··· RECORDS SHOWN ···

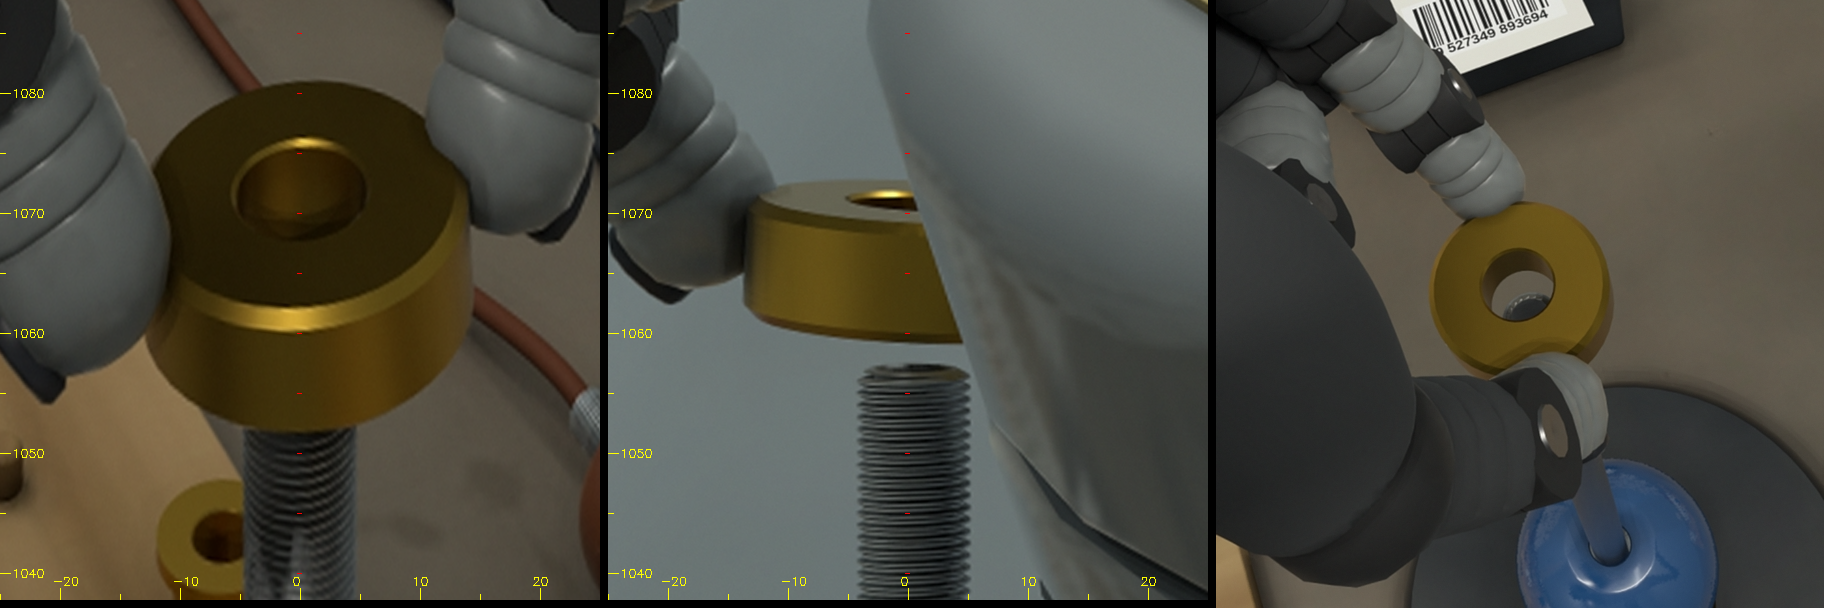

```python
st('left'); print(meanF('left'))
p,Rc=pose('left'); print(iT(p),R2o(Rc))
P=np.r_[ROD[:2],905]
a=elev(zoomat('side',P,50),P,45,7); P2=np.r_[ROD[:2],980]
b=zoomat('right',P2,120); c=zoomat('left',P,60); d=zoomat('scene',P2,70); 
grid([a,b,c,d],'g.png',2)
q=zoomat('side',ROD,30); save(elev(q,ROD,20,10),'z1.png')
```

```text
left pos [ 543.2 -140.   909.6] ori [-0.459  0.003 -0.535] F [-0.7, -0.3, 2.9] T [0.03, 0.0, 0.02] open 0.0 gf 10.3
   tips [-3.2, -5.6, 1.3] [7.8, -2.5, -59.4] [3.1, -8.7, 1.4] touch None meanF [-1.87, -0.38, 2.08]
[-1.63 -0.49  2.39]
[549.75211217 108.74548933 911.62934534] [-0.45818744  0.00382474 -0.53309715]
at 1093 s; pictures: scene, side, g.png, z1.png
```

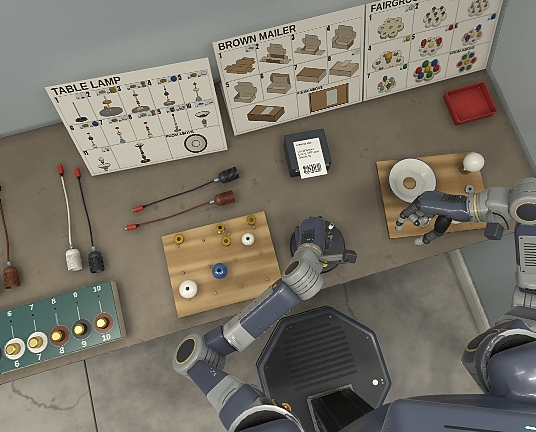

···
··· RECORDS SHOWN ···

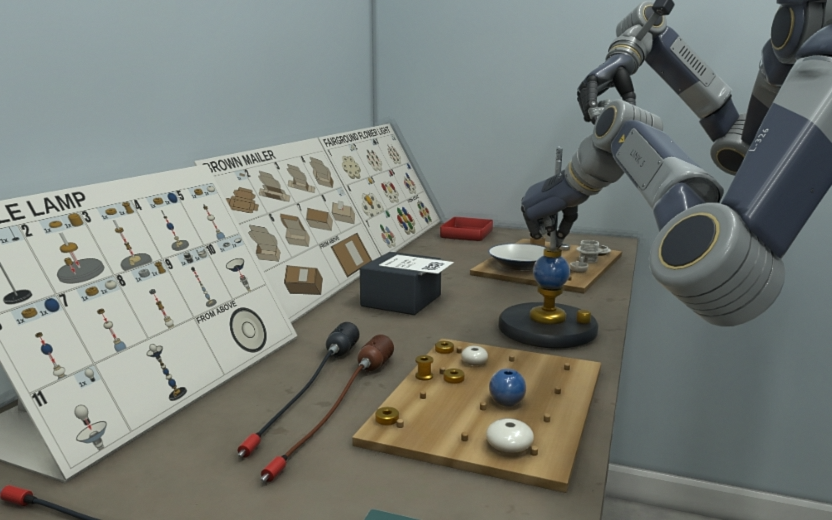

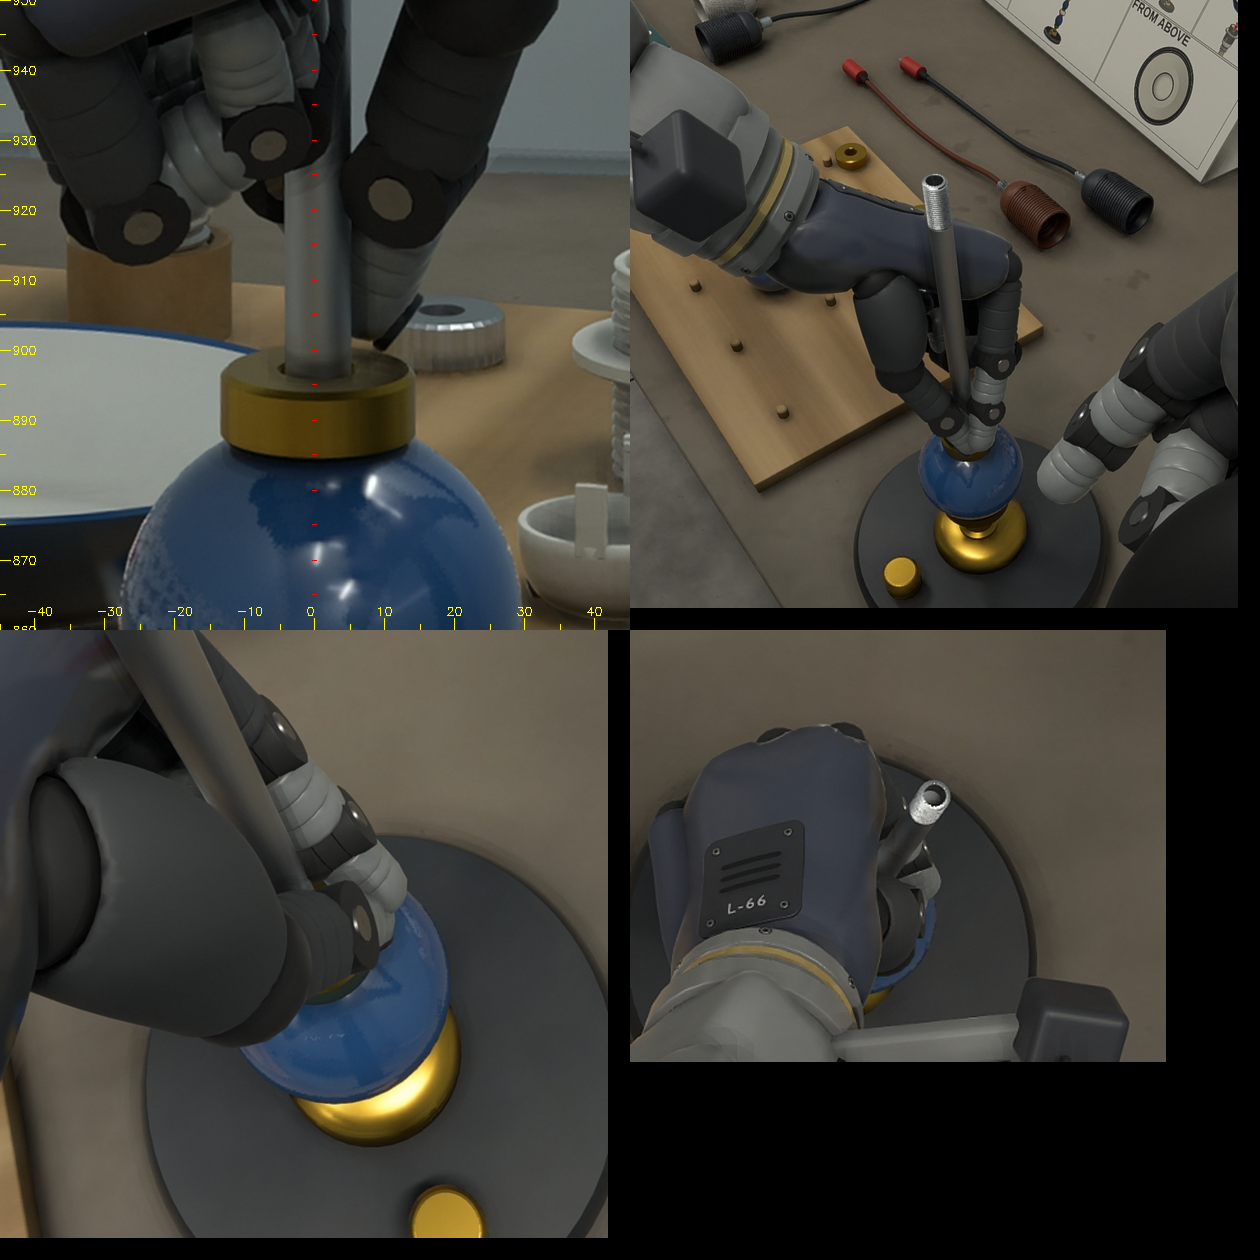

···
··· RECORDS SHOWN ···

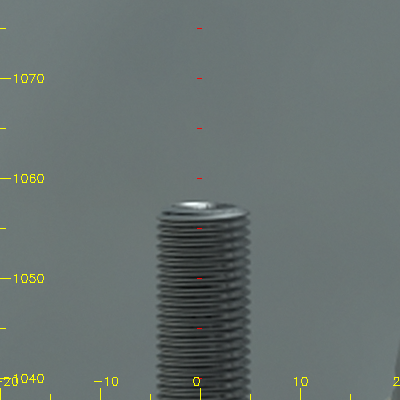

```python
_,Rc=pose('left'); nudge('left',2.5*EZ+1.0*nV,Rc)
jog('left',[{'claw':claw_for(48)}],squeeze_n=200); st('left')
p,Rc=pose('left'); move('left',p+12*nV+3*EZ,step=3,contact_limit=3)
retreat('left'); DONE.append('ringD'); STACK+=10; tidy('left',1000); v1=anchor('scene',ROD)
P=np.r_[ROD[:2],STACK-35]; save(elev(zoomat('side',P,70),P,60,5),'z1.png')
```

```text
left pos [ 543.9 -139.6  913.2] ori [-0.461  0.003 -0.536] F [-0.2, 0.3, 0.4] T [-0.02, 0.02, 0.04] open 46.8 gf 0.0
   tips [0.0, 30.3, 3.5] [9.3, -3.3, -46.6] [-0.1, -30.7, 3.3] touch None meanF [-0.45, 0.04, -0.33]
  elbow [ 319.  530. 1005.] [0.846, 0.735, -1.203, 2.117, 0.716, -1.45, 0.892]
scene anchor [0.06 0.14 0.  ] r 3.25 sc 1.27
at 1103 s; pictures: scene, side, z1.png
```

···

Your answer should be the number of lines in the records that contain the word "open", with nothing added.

2